Sesungguhnya sudah banyak organisasi profesi yang digagas dan dibentuk oleh para sejarawan dan pendidikan sejarah. Ada MSI (Masyarakat Sejarawan Indonesia) sejak tahun 1970-an, ada ASPENSI (Asosiasi Sarjana Pendidikan Sejarah Indonesia) sejak tahun 2006, ada AGSI (Asosasi Guru Sejarah Indonesia) sejak tahun 2007, dan akhir-akhir ini ada APPS (Asosiasi Peneliti dan Pendidik Sejarah) sejak tahun 2011. Kita tidak ingin melihat organisasi-organisasi profesi ini sekedar papan nama atau organisasi profesi yang tanpa memiliki agenda dan aksi nyata.

Agenda besar bangsa ini adalah masalah pembangunan karakter dan jati diri bangsa.
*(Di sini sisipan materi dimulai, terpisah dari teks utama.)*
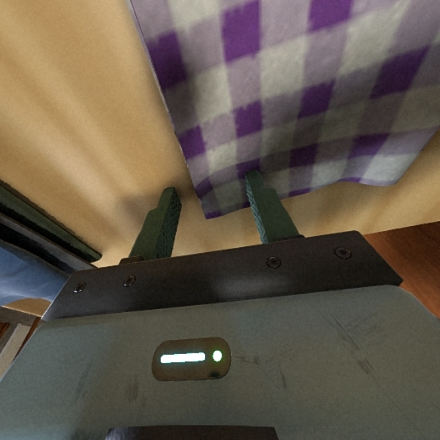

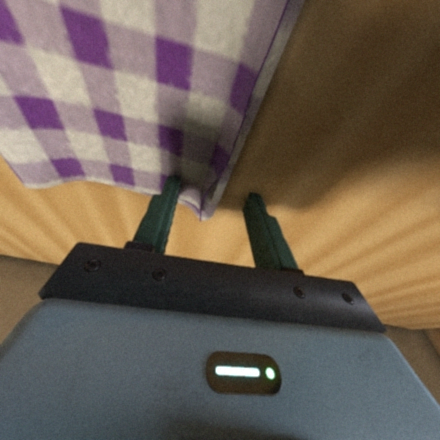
Bagaimana pendidikan dan kurikulum sejarah yang terintegrasi dirancang; bagaimana para guru sejarah ditingkatkan kompetensi akademik, pedagogik, dan sosialnya; bagaimana buku-buku sejarah yang bermutu dan menarik serta hasil-hasil penelitian yang baik dipublikasikan; serta bagaimana membuat rekomendasi yang aplikatif bagi para pengambil kebijakan di bidang pendidikan adalah program-program kerja besar dan strategis bagi organisasi profesi sejarah dan pendidik sejarah di Indonesia.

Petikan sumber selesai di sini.